入居時にスケルトンだった物件はスケルトンにして返すのが原則ですが、オーナーによっては若干修正してくる場合があります。そうした時、どのように対応すればいいでしょうか。

設備を「残せる」時の注意点

テナントで取り付けた空調機などがまだ使える場合、「それは残してもいい」とオーナーから言われることがあります。

工事の量が減るので、テナントにとっては得な話ですが、その空調機に対して責任は持たないようにしましょう。

例えば、修理や撤去が必要になった場合に費用を請求される、なんてことになったらたまったものではありません。

工事の種類変更を求められた場合

入居時の契約で「スケルトンにして返すこと」とあるのに、「事務所仕様にしてくれないか」と言われるケースがあります(その逆もあるでしょう)。

これはテナントに損なら拒否してもまったく問題ありません。
最善な方法を選択・提案しましょう。

どうすればいいか、どちらにした方が得かが判断できない場合は専門家に相談してみるといいでしょう。

まとめ

原状回復工事において「スケルトンにする」というのは、設備を撤去し、躯体のみ(躯体表し状態)にすることです。入居時がスケルトン状態だった場合、原状回復工事は基本的にスケルトン工事になるでしょう。

口頭で「スケルトンで貸す」「退去する時はスケルトンでいいよ」この言葉は危険すぎますので、かならず工事区分として「どこからどこまでどのように」の取り決めをすることが重要です。

スケルトン工事による原状回復でも価格が適正でないケースがあり、その場合は価格を安くすることができます。

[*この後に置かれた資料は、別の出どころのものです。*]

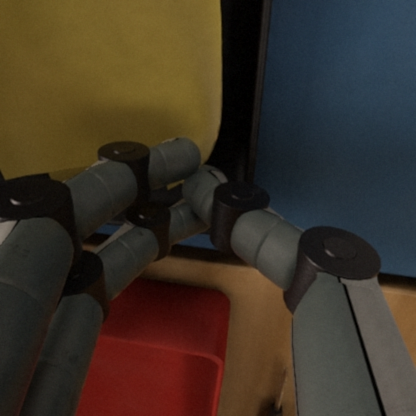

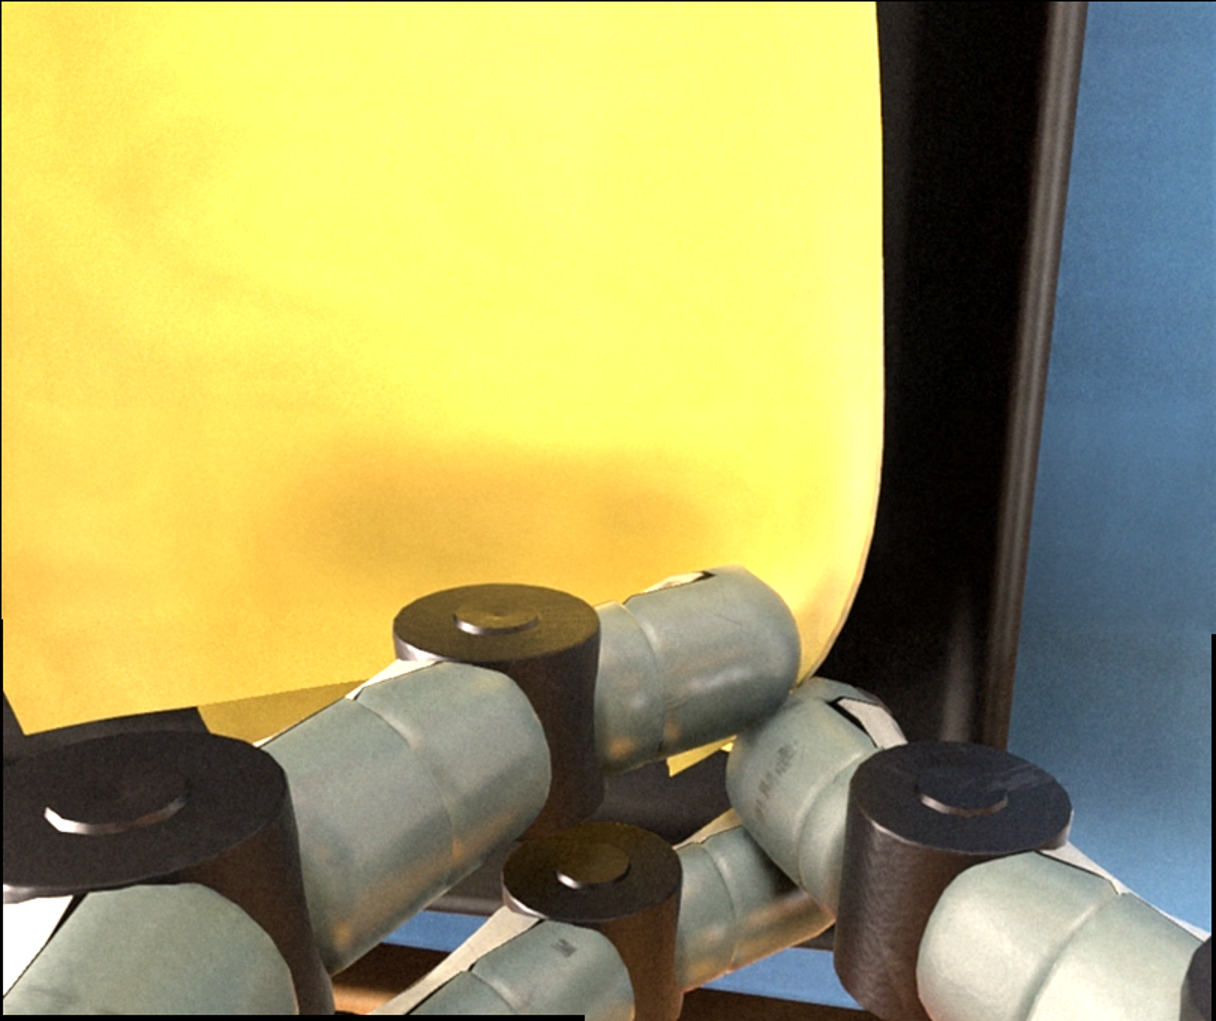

スケルトン工事でもトラブルが発生する可能性は十分にあります。

むやみに問題化させないためにも、工事区分や細かい内容など事前に確認しておくと良いでしょう。
契約書にない工事がされそうな時は問い合わせてください。

もし設備を一部残せる場合も、責任の所在は明確にしておきましょう。

使用できなかったからと文句を言われてはたまりません。
また、契約書と違う工事内容が求められた場合、自分たちにとって損になる時は拒否しましょう。
どちらが得か判断できない時は、専門家に相談してみると良いでしょう。

スケルトンと言っても、下記の写真のように解釈が分かれることがあります。
店舗の専門家は言われなくてもよく知っていますが、Aをスケルトンと言っているオフィスの方を多く聞きます。

A:床・壁・天井の下地があり、仕上のない状態

B:躯体あらわしに、天井の軽鉄下地がある状態

C:躯体あらわし状態。(写真は工事中のため機材が写っています)

ADVICE ON ONE POINT

萩原 大巳

ワンポイントアドバイス

「スケルトン工事の落とし穴」
スケルトンで借りたり退去する場合は、内装はほとんどわかると思いますが、設備はどうでしょう。

エアコンや換気設備を付けたい場合は、室内は室内機を設置しますがそれに付随する配管・配線は壁を貫通して外に出して、室外機は外壁か屋上に設置します。

置くだけならよいのですが固定しなければならず壁や床などにアンカーボルトなどを取り付けなければなりません。

電気や防災設備も同様です。
分電盤があるのかないのか?分電盤から先が二次側としてテナント区分なのか、外部から引き込んで開閉器盤を付けなければならないのかなど、詳細にビル側の条件を聞かなければわかりません。

そこに「スケルトン」という言葉の落とし穴があるのです。

簡単に「スケルトンで入居」「スケルトンで原状回復」と言っても複雑で、トラブルもまねきます。また思ったより高額になり出店や退店の予算を超えてしまうことも多々あります。

入居するにも退去するにも専門家に入ってもらい工事区分や資産区分による工事の方法をよく調べてもらうことが大切です。